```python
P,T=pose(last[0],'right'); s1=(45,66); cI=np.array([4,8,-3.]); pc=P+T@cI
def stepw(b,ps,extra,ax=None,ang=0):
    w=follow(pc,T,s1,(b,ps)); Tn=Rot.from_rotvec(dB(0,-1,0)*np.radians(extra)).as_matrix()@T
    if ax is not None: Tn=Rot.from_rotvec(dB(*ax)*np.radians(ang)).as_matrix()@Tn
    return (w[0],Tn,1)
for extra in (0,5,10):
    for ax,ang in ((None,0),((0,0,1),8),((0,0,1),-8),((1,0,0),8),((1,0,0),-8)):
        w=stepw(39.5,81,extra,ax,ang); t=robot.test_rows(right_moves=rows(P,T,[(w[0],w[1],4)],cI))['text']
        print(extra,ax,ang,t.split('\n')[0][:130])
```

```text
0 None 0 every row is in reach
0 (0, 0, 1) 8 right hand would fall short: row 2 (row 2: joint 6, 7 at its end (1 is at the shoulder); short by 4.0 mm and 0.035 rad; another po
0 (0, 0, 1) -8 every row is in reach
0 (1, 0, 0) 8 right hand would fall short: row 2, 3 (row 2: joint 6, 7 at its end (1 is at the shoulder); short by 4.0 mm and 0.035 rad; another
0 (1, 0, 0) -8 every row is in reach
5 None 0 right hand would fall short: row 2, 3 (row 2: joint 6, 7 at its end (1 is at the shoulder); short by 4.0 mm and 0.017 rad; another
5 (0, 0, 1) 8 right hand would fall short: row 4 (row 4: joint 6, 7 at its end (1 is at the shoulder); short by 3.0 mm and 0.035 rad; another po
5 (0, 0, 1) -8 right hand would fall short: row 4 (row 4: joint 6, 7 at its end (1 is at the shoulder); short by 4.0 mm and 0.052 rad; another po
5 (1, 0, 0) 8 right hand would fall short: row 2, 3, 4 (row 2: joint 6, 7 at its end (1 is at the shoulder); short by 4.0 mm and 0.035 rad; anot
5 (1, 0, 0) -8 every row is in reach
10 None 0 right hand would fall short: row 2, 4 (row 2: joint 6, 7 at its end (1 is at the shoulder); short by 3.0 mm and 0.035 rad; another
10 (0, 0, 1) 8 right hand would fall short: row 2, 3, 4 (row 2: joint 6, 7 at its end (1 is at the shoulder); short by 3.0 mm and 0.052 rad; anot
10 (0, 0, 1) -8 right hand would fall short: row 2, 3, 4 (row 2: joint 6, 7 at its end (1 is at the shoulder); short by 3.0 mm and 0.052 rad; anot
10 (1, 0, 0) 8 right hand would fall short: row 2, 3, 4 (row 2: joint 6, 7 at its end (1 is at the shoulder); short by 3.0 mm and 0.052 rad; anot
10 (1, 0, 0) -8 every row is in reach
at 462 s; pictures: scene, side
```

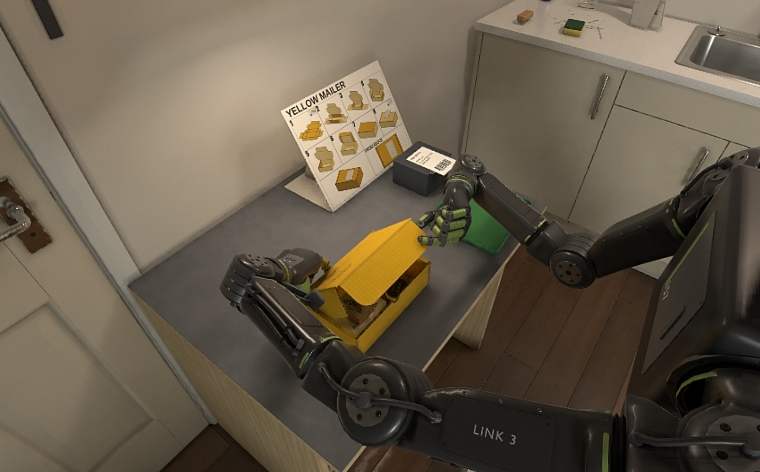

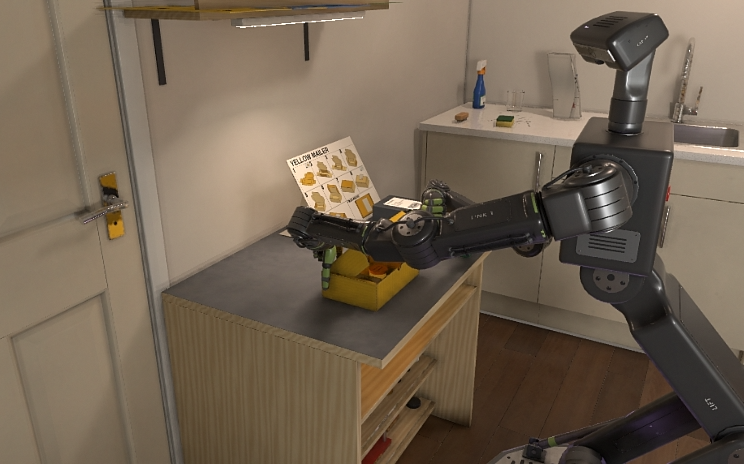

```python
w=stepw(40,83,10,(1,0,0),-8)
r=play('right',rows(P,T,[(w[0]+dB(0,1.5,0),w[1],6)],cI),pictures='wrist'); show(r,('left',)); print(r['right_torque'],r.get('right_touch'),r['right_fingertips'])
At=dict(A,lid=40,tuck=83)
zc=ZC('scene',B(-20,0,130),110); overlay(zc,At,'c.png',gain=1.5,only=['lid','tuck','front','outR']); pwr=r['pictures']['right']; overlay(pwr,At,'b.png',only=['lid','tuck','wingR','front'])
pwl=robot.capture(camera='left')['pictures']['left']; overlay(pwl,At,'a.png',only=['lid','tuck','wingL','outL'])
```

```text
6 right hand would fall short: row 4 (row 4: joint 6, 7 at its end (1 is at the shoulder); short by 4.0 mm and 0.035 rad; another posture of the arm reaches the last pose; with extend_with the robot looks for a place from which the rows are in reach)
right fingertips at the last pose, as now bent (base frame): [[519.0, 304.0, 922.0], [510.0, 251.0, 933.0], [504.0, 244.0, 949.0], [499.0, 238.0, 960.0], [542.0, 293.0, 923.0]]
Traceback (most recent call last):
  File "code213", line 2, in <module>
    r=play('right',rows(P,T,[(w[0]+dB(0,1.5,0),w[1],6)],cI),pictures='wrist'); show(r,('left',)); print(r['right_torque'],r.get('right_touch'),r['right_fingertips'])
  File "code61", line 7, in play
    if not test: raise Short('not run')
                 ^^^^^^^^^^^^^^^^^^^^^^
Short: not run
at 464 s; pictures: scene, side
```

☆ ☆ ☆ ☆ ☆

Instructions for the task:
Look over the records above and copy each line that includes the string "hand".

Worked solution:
0 (0, 0, 1) 8 right hand would fall short: row 2 (row 2: joint 6, 7 at its end (1 is at the shoulder); short by 4.0 mm and 0.035 rad; another po
0 (1, 0, 0) 8 right hand would fall short: row 2, 3 (row 2: joint 6, 7 at its end (1 is at the shoulder); short by 4.0 mm and 0.035 rad; another
5 None 0 right hand would fall short: row 2, 3 (row 2: joint 6, 7 at its end (1 is at the shoulder); short by 4.0 mm and 0.017 rad; another
5 (0, 0, 1) 8 right hand would fall short: row 4 (row 4: joint 6, 7 at its end (1 is at the shoulder); short by 3.0 mm and 0.035 rad; another po
5 (0, 0, 1) -8 right hand would fall short: row 4 (row 4: joint 6, 7 at its end (1 is at the shoulder); short by 4.0 mm and 0.052 rad; another po
5 (1, 0, 0) 8 right hand would fall short: row 2, 3, 4 (row 2: joint 6, 7 at its end (1 is at the shoulder); short by 4.0 mm and 0.035 rad; anot
10 None 0 right hand would fall short: row 2, 4 (row 2: joint 6, 7 at its end (1 is at the shoulder); short by 3.0 mm and 0.035 rad; another
10 (0, 0, 1) 8 right hand would fall short: row 2, 3, 4 (row 2: joint 6, 7 at its end (1 is at the shoulder); short by 3.0 mm and 0.052 rad; anot
10 (0, 0, 1) -8 right hand would fall short: row 2, 3, 4 (row 2: joint 6, 7 at its end (1 is at the shoulder); short by 3.0 mm and 0.052 rad; anot
10 (1, 0, 0) 8 right hand would fall short: row 2, 3, 4 (row 2: joint 6, 7 at its end (1 is at the shoulder); short by 3.0 mm and 0.052 rad; anot
6 right hand would fall short: row 4 (row 4: joint 6, 7 at its end (1 is at the shoulder); short by 4.0 mm and 0.035 rad; another posture of the arm reaches the last pose; with extend_with the robot looks for a place from which the rows are in reach)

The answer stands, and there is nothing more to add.